In 1833, Prince returned to the United States, but her husband died before he could join her. Widowed at age 41, Prince, like the nurse-herbalist MARY JANE SEACOLE in the Crimea, became an anomaly—a free black female agent. Backed by white philanthropists, she targeted the West Indies as fertile ground for missionary work. A self-reliant traveler and social dissident, she was outraged by imperial neglect of islanders. She visited Jamaica to encourage ethnic pride among former slaves. In a candid view of the Kingston market, she found black women dependent on weaving straw bags and hats and entering disastrous competitions to keep from starving. Of the bargaining with the destitute of her own race, she complained about the adversarial relationship forced by black women's penury in the Western Hemisphere: “We are not particularly women anymore; we are parties to a transaction designed to set us against each other” (40-41).

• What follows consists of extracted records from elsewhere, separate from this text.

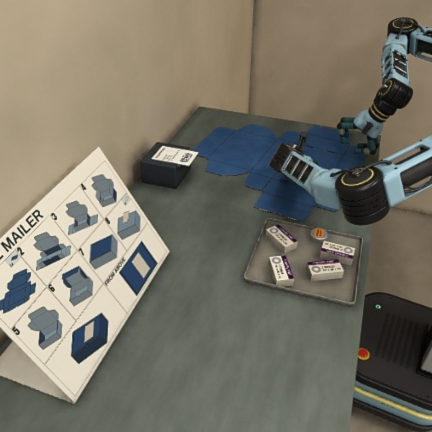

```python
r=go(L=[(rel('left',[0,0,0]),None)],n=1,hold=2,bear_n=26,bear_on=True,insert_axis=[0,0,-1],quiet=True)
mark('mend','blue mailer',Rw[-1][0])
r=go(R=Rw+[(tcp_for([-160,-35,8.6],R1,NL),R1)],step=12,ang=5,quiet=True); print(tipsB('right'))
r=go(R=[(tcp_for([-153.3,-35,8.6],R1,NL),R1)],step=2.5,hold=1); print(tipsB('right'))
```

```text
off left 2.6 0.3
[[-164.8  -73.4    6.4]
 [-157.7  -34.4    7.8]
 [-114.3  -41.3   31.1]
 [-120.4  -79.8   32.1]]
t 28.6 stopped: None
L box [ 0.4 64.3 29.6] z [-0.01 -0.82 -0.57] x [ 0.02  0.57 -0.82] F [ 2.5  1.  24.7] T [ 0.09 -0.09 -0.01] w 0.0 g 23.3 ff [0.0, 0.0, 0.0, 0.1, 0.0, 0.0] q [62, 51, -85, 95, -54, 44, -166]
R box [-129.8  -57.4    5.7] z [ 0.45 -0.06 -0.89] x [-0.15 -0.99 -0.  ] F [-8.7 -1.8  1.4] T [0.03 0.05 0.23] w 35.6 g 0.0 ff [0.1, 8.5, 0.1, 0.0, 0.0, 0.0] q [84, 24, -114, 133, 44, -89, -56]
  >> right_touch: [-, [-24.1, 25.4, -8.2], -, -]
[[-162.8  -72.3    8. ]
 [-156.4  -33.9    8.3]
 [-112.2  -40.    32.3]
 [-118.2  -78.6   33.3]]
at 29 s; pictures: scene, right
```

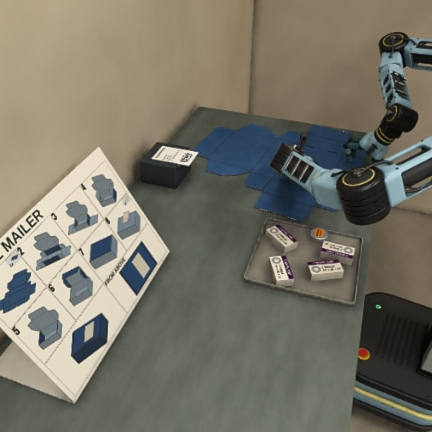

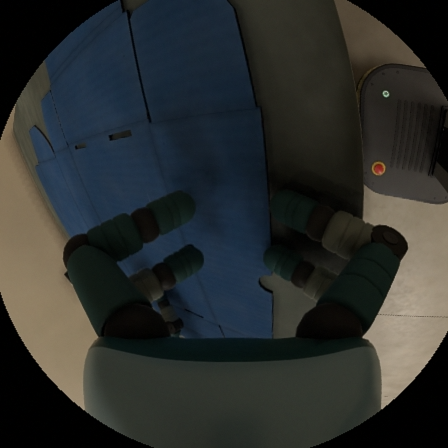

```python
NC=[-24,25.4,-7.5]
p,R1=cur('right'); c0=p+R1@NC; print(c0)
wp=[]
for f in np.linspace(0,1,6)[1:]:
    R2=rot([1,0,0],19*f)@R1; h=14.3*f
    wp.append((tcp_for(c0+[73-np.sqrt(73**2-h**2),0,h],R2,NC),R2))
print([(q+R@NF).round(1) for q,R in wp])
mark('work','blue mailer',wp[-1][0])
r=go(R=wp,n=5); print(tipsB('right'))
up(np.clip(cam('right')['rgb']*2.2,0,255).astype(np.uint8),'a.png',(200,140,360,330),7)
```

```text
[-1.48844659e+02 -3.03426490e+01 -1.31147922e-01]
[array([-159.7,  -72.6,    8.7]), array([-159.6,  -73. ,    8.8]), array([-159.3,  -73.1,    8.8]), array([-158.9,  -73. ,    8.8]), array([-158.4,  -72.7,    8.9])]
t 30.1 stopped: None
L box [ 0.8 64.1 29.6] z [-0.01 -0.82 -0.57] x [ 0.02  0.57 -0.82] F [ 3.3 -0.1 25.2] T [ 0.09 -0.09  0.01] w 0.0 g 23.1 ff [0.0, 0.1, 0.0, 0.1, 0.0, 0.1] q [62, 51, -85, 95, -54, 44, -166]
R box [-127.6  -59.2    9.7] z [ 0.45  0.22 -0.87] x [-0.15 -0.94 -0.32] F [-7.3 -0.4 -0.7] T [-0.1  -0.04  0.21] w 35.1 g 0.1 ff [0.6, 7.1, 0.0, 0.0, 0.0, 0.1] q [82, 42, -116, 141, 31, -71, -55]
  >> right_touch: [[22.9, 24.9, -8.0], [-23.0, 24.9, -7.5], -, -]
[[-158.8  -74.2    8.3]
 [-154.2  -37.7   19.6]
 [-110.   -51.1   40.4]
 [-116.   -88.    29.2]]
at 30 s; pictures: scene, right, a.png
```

Prince reported an American prejudice that “emancipation has been of no benefit to you; I wish to inform myself of the truth respecting you, and give a true account on my return” (50). She found American immigrants discontented in the Caribbean and ex-slaves illiterate and underpaid. Concerning disgruntled maroons, slaves from Sierra Leone, Prince cited the plan of Queen Victoria to resettle them in Jamaica. While laboring as a volunteer settlement worker, Prince formed a negative opinion of maroons as “full of deceit and lies, this is the fruits of slavery, it makes master and slaves knaves” (62). On a disastrous return trip to New York, diverted by storm to Key West and New Orleans, she commiserated with gangs of southern slaves as “We poor blacks” (62). Prince's writing is a firsthand account of the problems that ensued from slavery even after its laudable abolition by the British.

Sources

McLeod, Jacqueline. Crossing Boundaries: Comparative

History of Black People in Diaspora. Bloomington: Indiana University Press, 2001.

Prince, Nancy. A Narrative of the Life and Travels of Mrs. Nancy Prince. Boston: Wm. A. Hall, 1850.

Scott, Jamie S., and Paul Simpson-Housley, eds. Mapping the Sacred: Religion, Geography and Postcolonial Literature. Amsterdam: Rodopi, 2001.